Tests and Evals

LLM Evals and the Analogy with Source Code Tests

SCALEAILLM

LLM Assisted Staff

3/1/20262 min read

a row of yellow stars sitting on top of a blue and pink surface
a row of yellow stars sitting on top of a blue and pink surface
LLM Evals and the Analogy with Source Code Tests

Drawing the Analogy

In software engineering, tests are the backbone of reliability. Unit tests validate small functions, integration tests check system interactions, and regression tests ensure new changes don’t break old functionality. In the world of large language models (LLMs), evals serve a parallel role:

  • Unit tests → targeted evals (e.g., math reasoning, factual accuracy, safety checks).

  • Integration tests → scenario evals (e.g., multi-turn conversations, complex workflows).

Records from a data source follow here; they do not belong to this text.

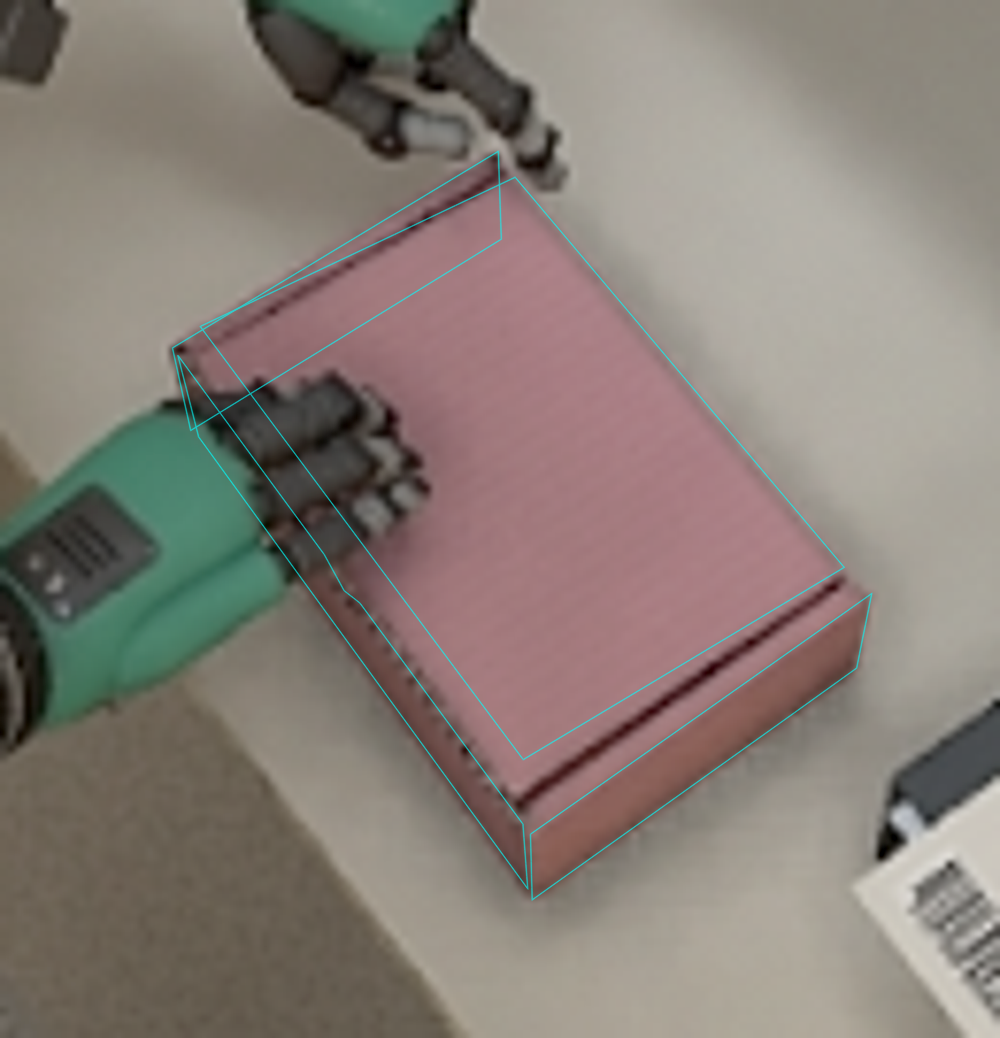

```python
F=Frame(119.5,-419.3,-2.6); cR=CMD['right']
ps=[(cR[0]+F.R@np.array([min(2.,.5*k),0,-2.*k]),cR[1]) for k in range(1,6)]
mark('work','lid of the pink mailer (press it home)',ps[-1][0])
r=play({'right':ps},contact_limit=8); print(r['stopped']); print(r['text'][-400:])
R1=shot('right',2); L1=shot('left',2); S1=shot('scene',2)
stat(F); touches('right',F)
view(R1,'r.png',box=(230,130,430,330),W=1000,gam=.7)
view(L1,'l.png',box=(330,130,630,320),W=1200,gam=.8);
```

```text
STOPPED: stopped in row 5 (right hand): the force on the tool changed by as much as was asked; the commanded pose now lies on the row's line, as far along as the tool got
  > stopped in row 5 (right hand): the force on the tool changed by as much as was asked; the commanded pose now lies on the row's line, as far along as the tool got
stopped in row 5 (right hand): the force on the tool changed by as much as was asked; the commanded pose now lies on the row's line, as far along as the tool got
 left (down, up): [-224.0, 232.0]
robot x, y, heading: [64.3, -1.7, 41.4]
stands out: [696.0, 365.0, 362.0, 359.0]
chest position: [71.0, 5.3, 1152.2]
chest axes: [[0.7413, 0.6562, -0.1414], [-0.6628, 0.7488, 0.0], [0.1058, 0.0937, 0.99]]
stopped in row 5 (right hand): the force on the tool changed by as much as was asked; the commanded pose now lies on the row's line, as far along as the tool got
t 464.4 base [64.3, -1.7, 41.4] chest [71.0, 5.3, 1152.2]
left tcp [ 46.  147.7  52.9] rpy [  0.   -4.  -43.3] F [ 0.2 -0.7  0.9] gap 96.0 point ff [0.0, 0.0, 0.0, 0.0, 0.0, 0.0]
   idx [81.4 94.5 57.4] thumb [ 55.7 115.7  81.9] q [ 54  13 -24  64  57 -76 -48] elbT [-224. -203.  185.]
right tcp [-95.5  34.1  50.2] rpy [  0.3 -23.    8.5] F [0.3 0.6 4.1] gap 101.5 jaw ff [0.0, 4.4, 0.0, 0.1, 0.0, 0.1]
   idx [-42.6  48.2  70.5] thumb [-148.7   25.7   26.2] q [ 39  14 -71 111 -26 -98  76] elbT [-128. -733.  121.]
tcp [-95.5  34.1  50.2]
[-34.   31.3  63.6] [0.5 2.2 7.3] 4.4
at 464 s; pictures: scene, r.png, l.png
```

  • Regression tests → benchmark evals (ensuring new model versions don’t degrade on established tasks).

Both are about trust: tests build trust in code, evals build trust in models.

Startups: Speed Over Discipline

Early-stage startups often skip tests entirely. Their priority is shipping features quickly, validating product-market fit, and iterating fast. Writing tests feels like a slowdown when survival depends on velocity. Similarly, in today’s LLM landscape:

  • Startups often rely on ad hoc prompt testing rather than systematic evals.

  • Demos and prototypes are prioritized over rigorous evaluation frameworks.

  • Evals are seen as overhead, not infrastructure.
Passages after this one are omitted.